Linux nerves

Linux is making lots of vendors nervous these days. Some, like the folks at IBM Corp. and Hewlett-Packard Co., are throwing money at Linux - they hope to get in on the ground floor of the Next Big Thing. Others, like Microsoft Corp., are throwing whatever sticks and stones they can find - they hope the buzz fades and the Linux bandwagon crashes and burns.

Yep, these vendors are nervous. And for corporate IT people, that nervousness is an advantage - no matter what we happen to think of Linux. Is this a great system, or what?

Nervousness is why a Microsoft executive was at the LinuxWorld show in New York last week, bending the ears of reporters with predictions of a Linux crash and burn. But then, Doug Miller's title is group product manager for competitive strategies. If he wasn't trashing the competition, he wouldn't be earning his paycheck.

Miller predicts flat growth, evaporating interest and a steep drop in Linux companies' stock prices this year. (Any comparisons to Microsoft's performance last year are left as an exercise for the reader.) Nobody much believed Microsoft CEO Steve Ballmer when he told analysts last month that beating Linux "really is Job 1 for us." But when Microsoft sends a guy out to trash-talk the star of the show at a conference, you know somebody's worried.

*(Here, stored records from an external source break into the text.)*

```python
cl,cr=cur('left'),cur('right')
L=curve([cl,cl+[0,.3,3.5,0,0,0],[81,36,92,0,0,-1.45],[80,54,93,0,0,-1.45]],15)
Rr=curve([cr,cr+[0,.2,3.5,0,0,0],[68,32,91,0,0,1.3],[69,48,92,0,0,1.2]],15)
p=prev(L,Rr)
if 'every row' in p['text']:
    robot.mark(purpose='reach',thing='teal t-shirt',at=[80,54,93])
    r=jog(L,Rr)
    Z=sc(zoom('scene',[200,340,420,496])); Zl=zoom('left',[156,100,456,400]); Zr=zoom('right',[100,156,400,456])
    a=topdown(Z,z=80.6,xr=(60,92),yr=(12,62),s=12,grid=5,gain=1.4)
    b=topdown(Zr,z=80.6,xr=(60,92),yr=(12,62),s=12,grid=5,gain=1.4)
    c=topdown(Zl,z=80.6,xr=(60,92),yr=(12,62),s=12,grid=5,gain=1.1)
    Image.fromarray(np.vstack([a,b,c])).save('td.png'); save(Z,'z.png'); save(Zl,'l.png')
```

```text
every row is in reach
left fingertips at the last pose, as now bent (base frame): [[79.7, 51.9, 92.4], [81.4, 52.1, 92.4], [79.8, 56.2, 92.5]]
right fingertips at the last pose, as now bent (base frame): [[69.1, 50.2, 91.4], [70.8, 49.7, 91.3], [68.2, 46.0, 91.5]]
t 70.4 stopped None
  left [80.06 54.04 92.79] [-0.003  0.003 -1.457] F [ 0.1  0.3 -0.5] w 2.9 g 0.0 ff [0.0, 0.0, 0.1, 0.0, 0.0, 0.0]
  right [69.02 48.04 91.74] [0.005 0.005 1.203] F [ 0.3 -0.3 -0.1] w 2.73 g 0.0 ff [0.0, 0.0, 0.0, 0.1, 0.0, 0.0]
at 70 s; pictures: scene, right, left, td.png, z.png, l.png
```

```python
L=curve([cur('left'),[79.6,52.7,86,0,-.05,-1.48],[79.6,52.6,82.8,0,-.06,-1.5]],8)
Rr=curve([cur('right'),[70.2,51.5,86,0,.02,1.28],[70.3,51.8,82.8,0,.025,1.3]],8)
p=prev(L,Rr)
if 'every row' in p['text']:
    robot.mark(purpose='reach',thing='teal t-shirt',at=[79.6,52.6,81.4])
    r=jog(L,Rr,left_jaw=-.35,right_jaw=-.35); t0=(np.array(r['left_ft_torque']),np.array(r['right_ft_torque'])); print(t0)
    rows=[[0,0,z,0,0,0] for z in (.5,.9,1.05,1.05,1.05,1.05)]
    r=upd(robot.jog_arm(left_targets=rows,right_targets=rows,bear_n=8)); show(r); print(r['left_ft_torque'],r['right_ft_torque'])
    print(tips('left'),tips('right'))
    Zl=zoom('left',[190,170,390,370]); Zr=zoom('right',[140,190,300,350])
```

Which means we've got leverage when it's time to talk dollars and units with Microsoft. If they really don't want us to try Linux, let 'em come up with a sweeter deal.

Nervousness had IBM, HP, Compaq Computer Corp. and other Linux investors pacing the LinuxWorld aisles, too. These guys need a return on their investment; IBM alone is spending a cool billion on Linux this year. That's not a side bet, even for Big Blue.

If the Linux play doesn't pay off, things could get ugly. So the Linux backers are talking up Linux with as much energy as Microsoft is talking it down.

And that gives us bargaining power, too. If IBM wants to sell us Linux, we've got a choice. What's so special about IBM's Linux instead of, say, Compaq's or HP's - or anyone else's Linux, for that matter? They all know they've got competition; if their Linux is so great, they can prove it by cutting us a great deal.

Does that sound callous and cynical? Sure it does. Hard bargaining is like that. Unless you're a true believer - in Linux or Windows 2000 or mainframes or some other best-of-all-possible-worlds technology - you're not buying IT products because you love them, but because they're the best for doing what you and your users need to accomplish.

And the fact that you can walk away from any vendor's table is your strongest bargaining chip in cutting the best deal.

Competition - real competition - gives us enough product choice so we can walk away from that table. Right now, Linux is generating a lot of competition. For IT shops, that's all good.

And the best part about it is, we don't even have to like Linux. We don't have to approve of its weird, loose-knit, nobody-in-charge, everybody-does-it-for-free development approach. We don't have to buy into its pseudo-utopian free-software philosophy.

We don't even have to trust it to survive on its own. IBM, HP and the rest are investing billions of dollars in Linux; they'll pick up the ball if the free-software guys drop it.

So we can treat Linux like any other product. We can use it to pit vendors against one another. We can demand the best terms. We can close the best deal.

And yeah, that makes IT sellers nervous. But it should make IT buyers feel just fine.